How to Engineer a Viral Social Discovery Feature: A Step-by-Step Blueprint
Source: engineering.fb.com
  • Dig into your own user interaction logs. Look for hidden behaviours (e.g., a friend you interact with daily vs. one you follow but never talk to).
  • Incorporate a secondary model that predicts friendship closeness using features like message count, mutual friends, and shared group membership.
  • Test the uplift—you’ll likely see a 15‑25% boost in click‑through rate.

Step 5: Scale the Feature to Billions of Users

Once the model works for millions, scale out. This isn’t just about adding more servers. You need to handle:

  • Data freshness – Friend actions are real‑time events. Use a stream‑processing framework (e.g., Apache Kafka) to update candidate lists within seconds.
  • Load balancing – Peak usage (e.g., evenings) can cause cascading failures. Implement region‑specific caching and precomputation of top friends’ activity.
  • Lazy personalization – For new users without a friend graph, fall back to popular Reels. Gradually introduce social signals as their network grows.

Meta’s Reels team also optimized their inference pipeline by quantizing the model (reducing precision from float32 to int8) to cut latency by 40% without sacrificing accuracy.

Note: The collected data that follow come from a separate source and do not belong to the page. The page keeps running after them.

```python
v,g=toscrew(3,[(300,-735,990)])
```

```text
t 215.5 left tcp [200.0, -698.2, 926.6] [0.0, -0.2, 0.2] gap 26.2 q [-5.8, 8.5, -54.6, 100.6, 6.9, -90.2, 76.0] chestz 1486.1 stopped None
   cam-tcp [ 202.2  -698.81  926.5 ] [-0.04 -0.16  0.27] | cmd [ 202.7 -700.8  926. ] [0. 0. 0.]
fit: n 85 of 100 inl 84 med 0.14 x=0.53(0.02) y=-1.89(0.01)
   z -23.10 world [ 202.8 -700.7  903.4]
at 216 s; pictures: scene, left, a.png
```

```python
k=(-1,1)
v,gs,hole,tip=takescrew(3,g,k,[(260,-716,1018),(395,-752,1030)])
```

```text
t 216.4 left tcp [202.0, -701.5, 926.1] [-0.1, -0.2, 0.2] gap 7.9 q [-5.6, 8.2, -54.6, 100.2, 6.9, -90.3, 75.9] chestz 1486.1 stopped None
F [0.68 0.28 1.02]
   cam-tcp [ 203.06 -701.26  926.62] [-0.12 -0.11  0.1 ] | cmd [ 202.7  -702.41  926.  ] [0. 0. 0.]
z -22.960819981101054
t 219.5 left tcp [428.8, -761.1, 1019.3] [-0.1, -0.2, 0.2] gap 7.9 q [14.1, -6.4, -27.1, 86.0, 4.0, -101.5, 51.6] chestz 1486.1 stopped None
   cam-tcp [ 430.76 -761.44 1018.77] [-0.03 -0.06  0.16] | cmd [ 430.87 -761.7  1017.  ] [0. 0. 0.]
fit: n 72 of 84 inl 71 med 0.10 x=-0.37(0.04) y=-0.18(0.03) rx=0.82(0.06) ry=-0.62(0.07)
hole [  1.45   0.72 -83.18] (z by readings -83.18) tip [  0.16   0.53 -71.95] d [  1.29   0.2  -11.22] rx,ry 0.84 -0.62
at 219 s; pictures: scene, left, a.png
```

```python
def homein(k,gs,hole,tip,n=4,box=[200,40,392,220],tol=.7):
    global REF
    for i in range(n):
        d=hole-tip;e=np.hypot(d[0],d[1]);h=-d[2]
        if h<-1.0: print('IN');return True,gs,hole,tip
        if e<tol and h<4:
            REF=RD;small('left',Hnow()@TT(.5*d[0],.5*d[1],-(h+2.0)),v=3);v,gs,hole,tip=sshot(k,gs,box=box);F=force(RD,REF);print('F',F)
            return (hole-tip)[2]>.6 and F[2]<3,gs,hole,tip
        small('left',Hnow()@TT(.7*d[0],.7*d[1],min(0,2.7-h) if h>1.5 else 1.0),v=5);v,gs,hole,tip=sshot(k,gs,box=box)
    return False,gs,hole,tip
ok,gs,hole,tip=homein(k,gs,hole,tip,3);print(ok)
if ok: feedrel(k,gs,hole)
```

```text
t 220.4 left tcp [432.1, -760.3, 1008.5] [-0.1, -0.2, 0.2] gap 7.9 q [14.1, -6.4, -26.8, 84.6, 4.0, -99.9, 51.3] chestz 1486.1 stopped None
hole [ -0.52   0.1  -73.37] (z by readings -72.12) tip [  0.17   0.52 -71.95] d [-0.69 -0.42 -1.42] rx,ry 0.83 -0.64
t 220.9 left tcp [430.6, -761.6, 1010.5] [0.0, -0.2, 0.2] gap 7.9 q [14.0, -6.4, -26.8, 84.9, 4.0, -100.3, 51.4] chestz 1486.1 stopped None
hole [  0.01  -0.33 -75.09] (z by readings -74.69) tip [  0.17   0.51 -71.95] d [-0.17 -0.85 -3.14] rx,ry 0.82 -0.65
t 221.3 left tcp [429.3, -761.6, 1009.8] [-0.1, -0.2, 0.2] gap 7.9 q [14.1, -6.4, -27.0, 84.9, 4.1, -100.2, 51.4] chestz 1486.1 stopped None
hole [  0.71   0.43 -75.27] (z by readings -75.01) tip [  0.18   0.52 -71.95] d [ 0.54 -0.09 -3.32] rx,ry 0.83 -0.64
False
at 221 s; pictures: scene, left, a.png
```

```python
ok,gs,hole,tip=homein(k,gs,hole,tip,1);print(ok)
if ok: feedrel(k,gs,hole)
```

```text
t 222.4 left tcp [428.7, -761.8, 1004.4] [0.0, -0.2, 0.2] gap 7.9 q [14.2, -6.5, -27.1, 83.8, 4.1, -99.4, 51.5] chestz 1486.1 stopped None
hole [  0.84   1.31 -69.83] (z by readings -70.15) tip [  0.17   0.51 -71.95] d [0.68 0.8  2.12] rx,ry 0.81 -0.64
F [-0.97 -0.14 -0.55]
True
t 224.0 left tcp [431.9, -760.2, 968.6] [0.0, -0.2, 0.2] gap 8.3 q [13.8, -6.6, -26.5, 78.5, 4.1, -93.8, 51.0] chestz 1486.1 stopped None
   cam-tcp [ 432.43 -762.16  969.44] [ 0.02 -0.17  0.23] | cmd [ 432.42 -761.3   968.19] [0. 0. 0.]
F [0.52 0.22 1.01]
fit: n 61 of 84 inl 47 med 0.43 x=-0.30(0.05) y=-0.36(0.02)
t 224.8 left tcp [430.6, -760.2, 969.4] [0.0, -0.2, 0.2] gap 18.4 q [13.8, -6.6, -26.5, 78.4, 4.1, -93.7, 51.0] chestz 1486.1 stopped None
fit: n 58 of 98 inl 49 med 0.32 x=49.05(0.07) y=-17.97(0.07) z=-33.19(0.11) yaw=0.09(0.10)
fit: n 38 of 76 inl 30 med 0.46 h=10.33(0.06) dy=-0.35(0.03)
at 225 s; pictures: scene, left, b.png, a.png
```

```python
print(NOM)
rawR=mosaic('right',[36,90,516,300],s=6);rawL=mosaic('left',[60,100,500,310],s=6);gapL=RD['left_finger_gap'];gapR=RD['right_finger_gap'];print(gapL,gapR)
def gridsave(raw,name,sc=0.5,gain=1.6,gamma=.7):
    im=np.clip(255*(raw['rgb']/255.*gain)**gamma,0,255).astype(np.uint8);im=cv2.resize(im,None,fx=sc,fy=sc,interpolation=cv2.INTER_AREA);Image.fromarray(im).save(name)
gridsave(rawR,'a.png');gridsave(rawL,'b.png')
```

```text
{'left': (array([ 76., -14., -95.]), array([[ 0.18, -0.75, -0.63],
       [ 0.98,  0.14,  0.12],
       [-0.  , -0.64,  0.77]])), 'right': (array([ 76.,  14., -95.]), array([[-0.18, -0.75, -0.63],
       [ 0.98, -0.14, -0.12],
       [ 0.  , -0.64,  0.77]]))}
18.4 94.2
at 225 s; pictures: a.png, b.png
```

Step 6: Launch, Listen, and Iterate

Friend Bubbles didn’t ship perfectly on day one. The team continuously monitored metrics like time spent per session, social sharing rate, and friend bubble tap‑through rate. They also set up a feedback loop on Instagram, Threads, and X to gather qualitative input. Changes were deployed in weekly app updates. Some key learnings:

  • Don’t over‑personalize – Users still want serendipity. Too much friend content feels like a group chat they didn’t sign up for.
  • Privacy matters – Always give users control. Friend Bubbles lets users opt out of showing their activity.
  • Edge cases win – Handling accounts with 1,000+ friends required a page‑ranking algorithm to sample the top 50 most relevant friends.

Tips for Your Journey

  • Start with a clear, simple product hypothesis. Complexity breeds confusion—define the problem before building.
  • Expect platform differences. iOS and Android aren’t twins. Gather separate telemetry from day one.
  • Listen for the “aha” signal. Your best insight may come from frustrating dead ends. Let the data surprise you.
  • Resist feature creep. Friend Bubbles stayed focused on friend activity. Adding “trending among friends I don’t follow” dilute the concept.
  • Plan for scale early. Pre‑compute heavy queries; cache aggressively. Your first 10 million users will thank you.

Building a social discovery feature that touches billions is never simple. But by breaking the process into these steps—starting with a minimal product, iterating on the ML model, respecting platform quirks, and scaling with care—you can replicate the success of Friend Bubbles. Now go turn that simple idea into reality.